On a choisi l’humour pour aborder des thèmes qui peuvent paraître un peu barbants, indigestes même. Parfois, certaines planches étaient là pour montrer aussi l’absurdité de certaines situations de la vie quotidienne.

Par exemple?
Anissa: Par exemple pour la planche sur les impôts, un homme qui a réussi, qui a une super voiture, ne cesse de se plaindre des nombreux trous sur la route et s’inquiète pour sa voiture. Or il ne paye pas ses impôts!

Selima: L’une des premières planches traitait de la corruption. Lahlouba demande à son père ce que veut dire "contra" (contrebande en arabe) et il le lui explique. Ce dernier sort ensuite acheter un paquet de cigarettes issu justement de la contrebande. A son retour, Lahlouba lui dit que non seulement il n’a pas respecté les principes qu’il lui avait expliqués en amont mais qu’en plus il ne fait pas attention à sa santé!
On a également voulu terminer chaque planche par un gros point d’interrogation, toujours dans l’idée de susciter le débat.

Les Tunisiens avaient déjà fait la rencontre de Lahlouba lors d’ateliers d’écriture de bande-dessinée organisés à l'occasion de la journée de la femme tunisienne (le 13 août), sur l’avenue Habib Bourguiba, et à l’occasion du Forum Social Mondial en mars. En quoi consistent ces ateliers ? Et comment le concept a-t-il été reçu par le public?
Selima: En écrivant les scénarios, on s’est rendues compte à quel point l’exercice d’écriture pouvait être en soi une réflexion intéressante, entraînant un échange et un débat. C’est là qu’on s’est dit qu’on allait faire des ateliers d’écriture de bandes dessinées en invitant les gens à remplir eux-mêmes les bulles selon le thème évoqué.

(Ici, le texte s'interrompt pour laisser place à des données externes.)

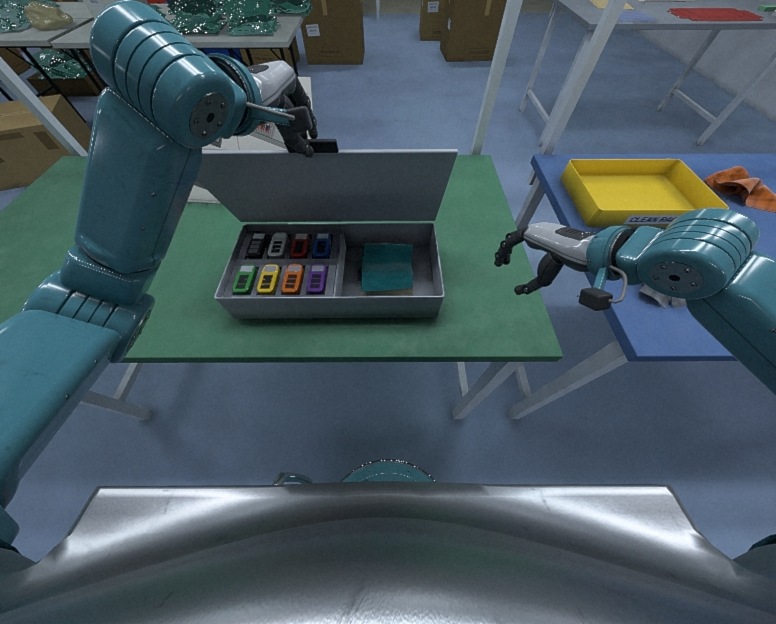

Anissa: Comme ça a été tellement dur pour nous, on s’est dit qu’on allait faire participer les autres, comme ça il y aurait peut-être des idées géniales! (rires)

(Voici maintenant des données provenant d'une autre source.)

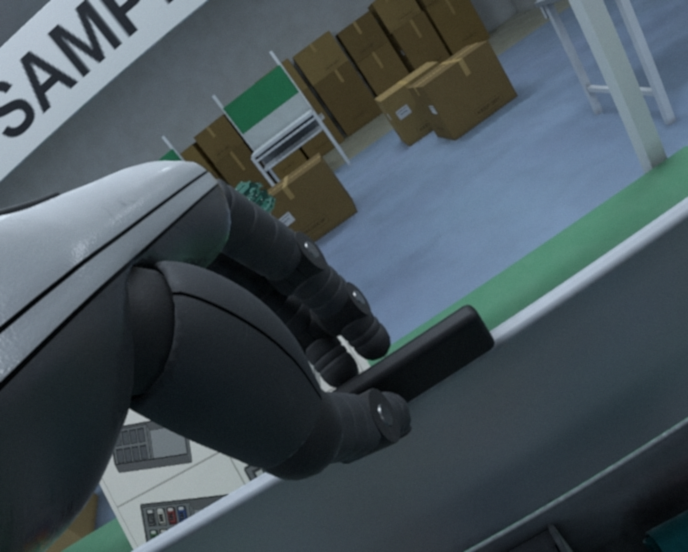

Selima: Au Forum Social Mondial on a senti un besoin énorme de s’exprimer, de donner son avis, même de poser des questions, parce que sur certains sujets les gens étaient perdus et avaient une envie incroyable de dialoguer et d’échanger. C’est pour cela qu’on voulait absolument que la distribution de la BD se fasse dans le cadre de ces ateliers.

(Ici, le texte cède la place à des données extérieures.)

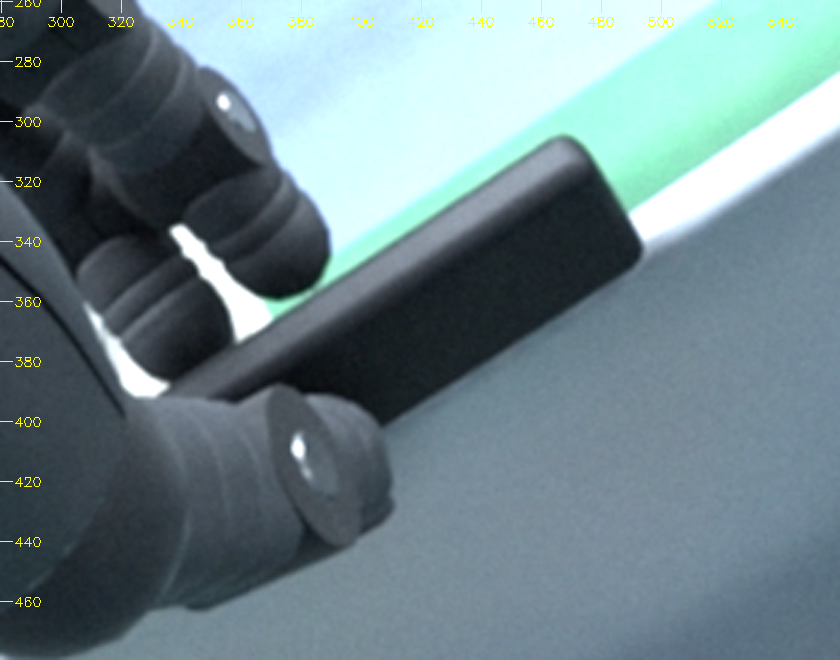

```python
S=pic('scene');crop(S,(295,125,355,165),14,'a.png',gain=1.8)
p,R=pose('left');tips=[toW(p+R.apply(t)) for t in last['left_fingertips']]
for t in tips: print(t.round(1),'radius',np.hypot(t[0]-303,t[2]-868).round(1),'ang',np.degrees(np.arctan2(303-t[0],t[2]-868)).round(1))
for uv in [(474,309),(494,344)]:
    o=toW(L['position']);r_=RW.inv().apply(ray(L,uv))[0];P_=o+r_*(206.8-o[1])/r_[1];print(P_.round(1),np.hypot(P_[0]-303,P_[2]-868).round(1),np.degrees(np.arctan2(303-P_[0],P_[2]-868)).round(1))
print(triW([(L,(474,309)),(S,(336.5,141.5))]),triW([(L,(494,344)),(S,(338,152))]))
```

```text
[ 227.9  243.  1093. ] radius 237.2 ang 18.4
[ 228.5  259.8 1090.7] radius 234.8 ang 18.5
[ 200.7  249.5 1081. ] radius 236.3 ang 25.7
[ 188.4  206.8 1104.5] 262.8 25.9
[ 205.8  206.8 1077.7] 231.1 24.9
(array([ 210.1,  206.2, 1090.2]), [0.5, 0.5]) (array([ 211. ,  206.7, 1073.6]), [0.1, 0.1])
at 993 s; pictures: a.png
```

Anissa: Au début on s’est dit que ça n’intéresserait personne de faire ça, que ce serait un vrai flop et qu’il n’y aurait personne à notre stand. Mais finalement c’était plein à craquer, des enfants de 6-7ans aux adultes de 70 ans.
Selima: C’était impressionnant, on ne s’y attendait pas du tout. Il y avait la queue!
Anissa: Je pense qu’on sera surement critiquées sur certaines planches, mais ce n'est pas grave parce que justement dans tout ce processus, on n’a jamais voulu être parfaits. Et puis la critique suscite de toute façon le débat! C’est comme Lahlouba, c’est comme nous, c’est comme le citoyen tunisien, on est tous perfectibles.
Cette BD citoyenne pourrait être utilisée dans les écoles, non?
Selima: On travaille avec l’association Edupartage, qui fait des sketchs scolaires dans les écoles, et qui a décidé de proposer nos ateliers de BD comme des ateliers pédagogiques, des projets de classes… Donc ce qu’on aimerait faire c’est former une équipe qui pourra expliquer comment fonctionne cet exercice d’écriture, comment interagir, etc.
Anissa: En fait on n’a pas appris au Tunisien à agir dès son plus jeune âge. On a remarqué que ceux qui étaient engagés par exemple chez les scouts ou dans des clubs de théâtre étaient plus enclins à agir à l’âge adulte.
lahlouba
D’autres projets à venir pour l'association Touensa?
Selima: On a développé un projet qui s’appelle Marsoum41, un site d’accès à l’information.
On aimerait aussi fédérer toutes ces associations qui travaillent avec nous (une vingtaine a été sélectionnée par Touensa pour la distribution de la BD sur tout le territoire tunisien, ndlr). 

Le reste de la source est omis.